Pennsylvania park officials have told out-of-state travelers who wish to visit a state park to bring a negative COVID test or face the consequences this holiday season.
The requirement was announced last week by Pennsylvania Department of Conservation and Natural Resources Secretary Cindy Adams Dunn.
Dunn said the negative COVID test requirement for out-of-state visitors is intended to prevent the spread of COVID-19 across the commonwealth.
Pennsylvania’s state parks and forests receive 20 percent to 25 percent of their overnight revenue from out-of-state travelers, according to a DCNR spokesperson.
Out-of-state visitors who do not comply with the new requirement will be subjected to a fine ranging from $25 to $300, according to the department.
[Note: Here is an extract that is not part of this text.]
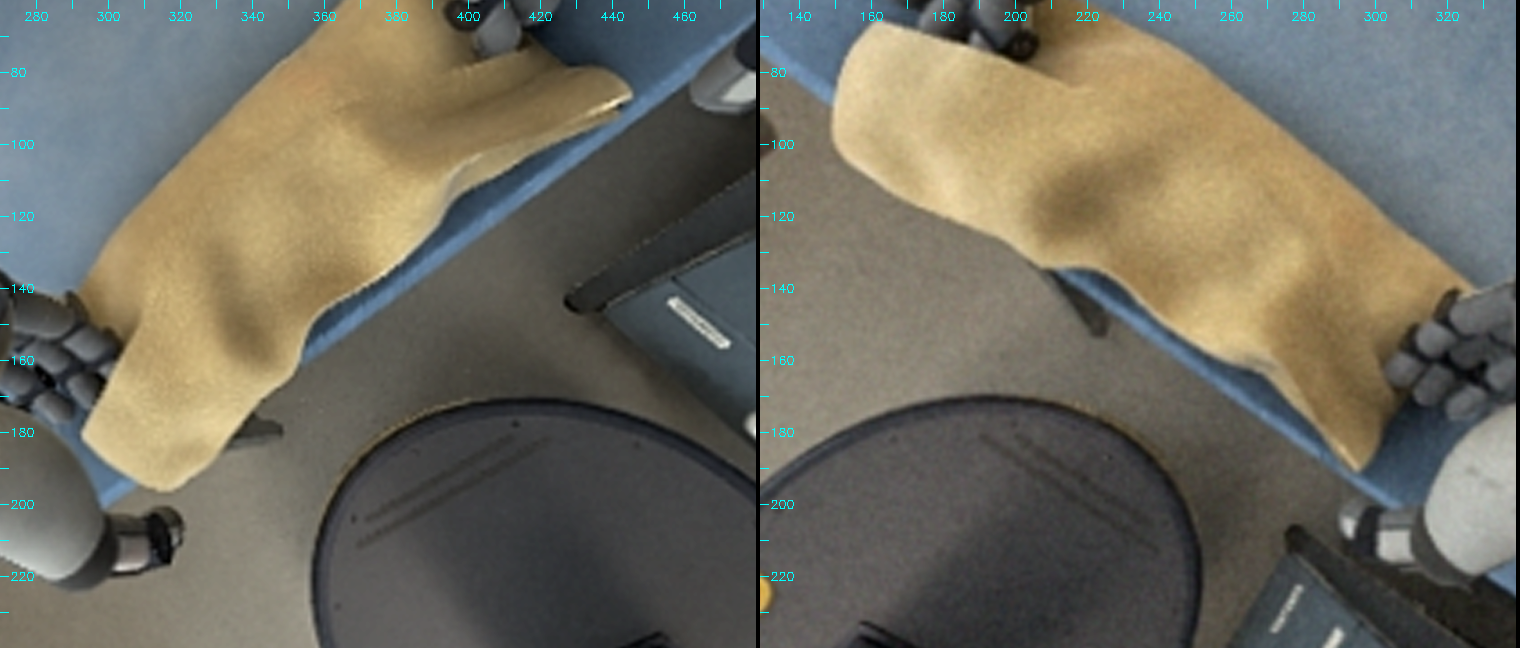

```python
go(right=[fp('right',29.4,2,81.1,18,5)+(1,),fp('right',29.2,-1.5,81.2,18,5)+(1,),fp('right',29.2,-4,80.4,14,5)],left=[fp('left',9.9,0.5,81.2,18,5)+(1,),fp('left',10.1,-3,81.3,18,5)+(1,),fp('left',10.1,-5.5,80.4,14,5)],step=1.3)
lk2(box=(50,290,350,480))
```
Out-of-state visitors planning to stay overnight will be required to cancel their reservations “if they are unable to honor mitigation efforts related to testing and quarantining if they travel from out of state,” the department said in a statement.
Additionally, the department noted that camping and lodging facilities in Pennsylvania’s state parks cannot be used by out-of-state visitors who need to quarantine for 14 days.
The new requirements will be in effect until at least January 15, 2021, according to DCNR.
Visitor center exhibit halls and interpretive areas will be closed, the department confirmed, and all indoor programs will be canceled. Restroom facilities will still be open.
Additionally, DCNR requires mask be worn:
- In park and forest offices;
- In any other indoor public space including restrooms;
- During both indoor and outdoor special events and gatherings; and
- Outdoors when visitors are unable to adequately social distance.